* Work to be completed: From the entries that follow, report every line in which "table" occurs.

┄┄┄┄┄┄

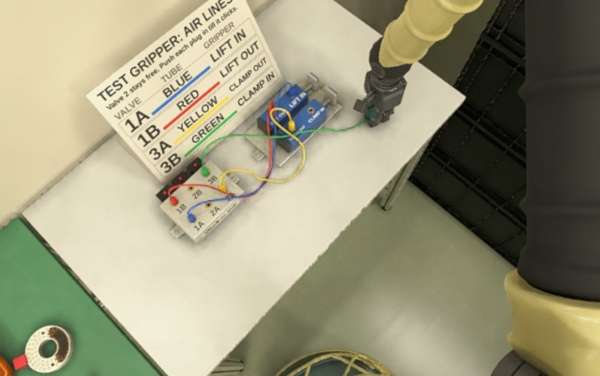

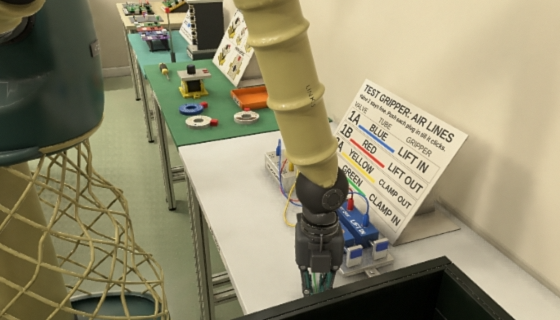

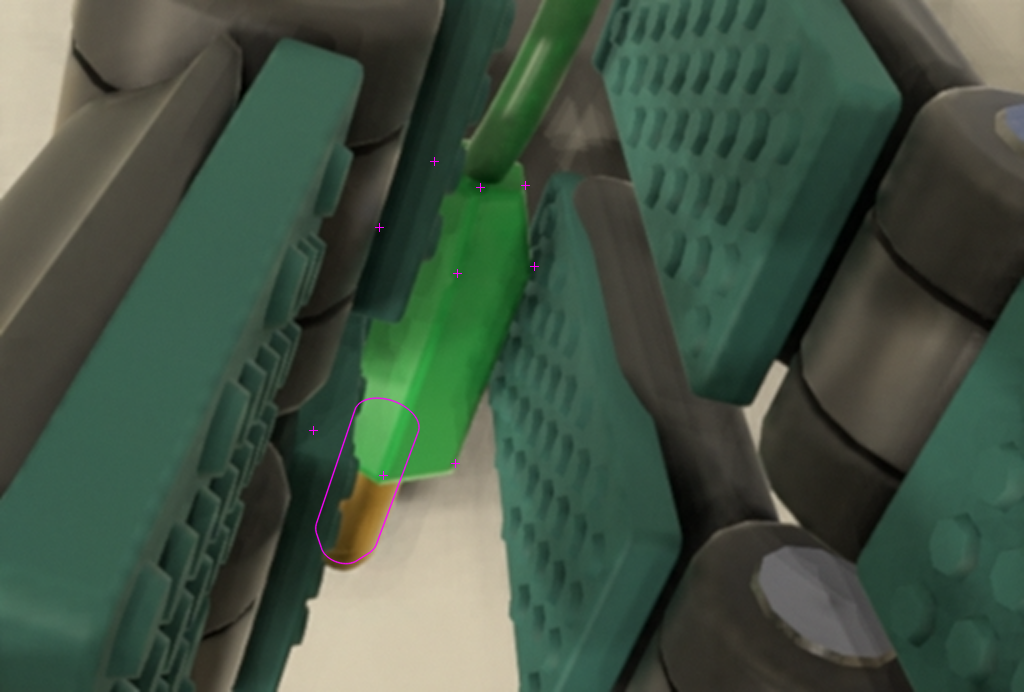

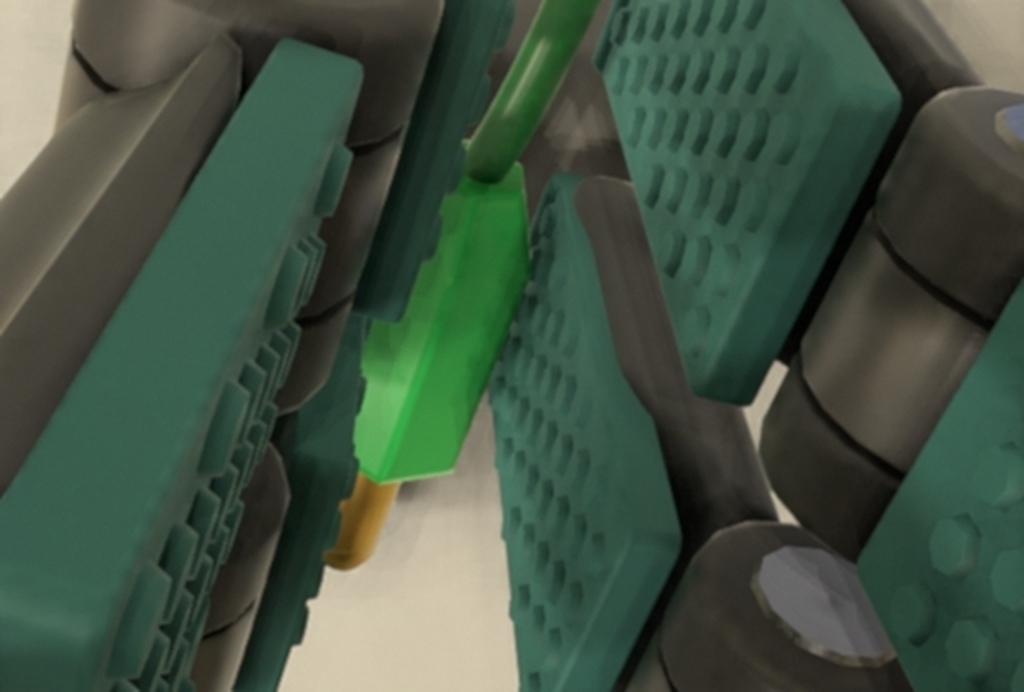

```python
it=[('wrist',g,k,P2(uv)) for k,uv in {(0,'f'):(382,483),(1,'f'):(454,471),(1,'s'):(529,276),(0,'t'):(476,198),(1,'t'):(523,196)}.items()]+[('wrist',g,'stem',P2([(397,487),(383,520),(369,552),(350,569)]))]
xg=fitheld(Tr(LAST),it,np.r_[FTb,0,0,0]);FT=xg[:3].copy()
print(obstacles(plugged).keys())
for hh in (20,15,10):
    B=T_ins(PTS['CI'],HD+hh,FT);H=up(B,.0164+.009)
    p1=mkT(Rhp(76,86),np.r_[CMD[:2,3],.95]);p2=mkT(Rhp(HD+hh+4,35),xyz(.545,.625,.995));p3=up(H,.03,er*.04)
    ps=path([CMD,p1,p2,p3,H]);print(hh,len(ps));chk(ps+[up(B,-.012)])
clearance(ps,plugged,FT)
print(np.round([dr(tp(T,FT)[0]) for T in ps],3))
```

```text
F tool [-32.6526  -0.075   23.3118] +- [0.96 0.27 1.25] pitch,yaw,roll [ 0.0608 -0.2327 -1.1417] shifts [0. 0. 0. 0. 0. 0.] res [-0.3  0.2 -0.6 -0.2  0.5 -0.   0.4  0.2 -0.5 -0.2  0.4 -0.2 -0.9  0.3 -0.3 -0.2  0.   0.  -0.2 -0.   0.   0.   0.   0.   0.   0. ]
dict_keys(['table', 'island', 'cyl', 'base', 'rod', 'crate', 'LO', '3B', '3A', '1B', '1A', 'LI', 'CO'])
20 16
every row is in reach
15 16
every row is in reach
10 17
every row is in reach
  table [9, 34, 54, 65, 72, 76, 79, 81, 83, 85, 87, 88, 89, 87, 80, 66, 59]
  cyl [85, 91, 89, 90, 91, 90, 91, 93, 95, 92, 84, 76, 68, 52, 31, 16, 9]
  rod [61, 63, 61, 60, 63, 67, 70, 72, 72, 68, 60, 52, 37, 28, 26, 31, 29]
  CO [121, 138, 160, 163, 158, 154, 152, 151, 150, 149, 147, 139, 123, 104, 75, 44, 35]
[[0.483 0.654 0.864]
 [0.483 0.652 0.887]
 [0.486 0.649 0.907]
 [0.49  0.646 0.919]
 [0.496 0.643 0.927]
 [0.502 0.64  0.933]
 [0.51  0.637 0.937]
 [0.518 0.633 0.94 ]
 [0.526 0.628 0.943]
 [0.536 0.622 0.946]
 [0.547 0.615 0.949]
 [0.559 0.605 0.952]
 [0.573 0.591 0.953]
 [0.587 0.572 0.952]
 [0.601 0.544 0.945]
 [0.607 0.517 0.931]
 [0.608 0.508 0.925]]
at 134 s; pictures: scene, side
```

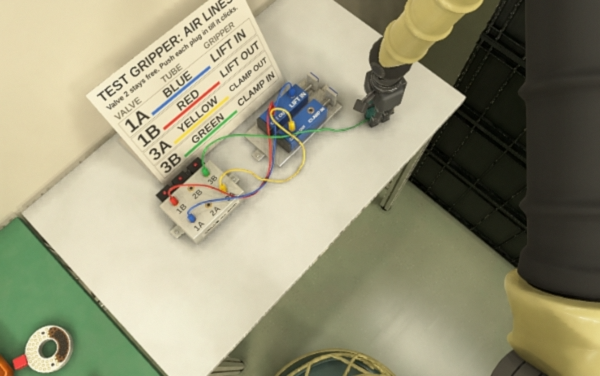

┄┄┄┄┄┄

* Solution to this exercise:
dict_keys(['table', 'island', 'cyl', 'base', 'rod', 'crate', 'LO', '3B', '3A', '1B', '1A', 'LI', 'CO'])
  table [9, 34, 54, 65, 72, 76, 79, 81, 83, 85, 87, 88, 89, 87, 80, 66, 59]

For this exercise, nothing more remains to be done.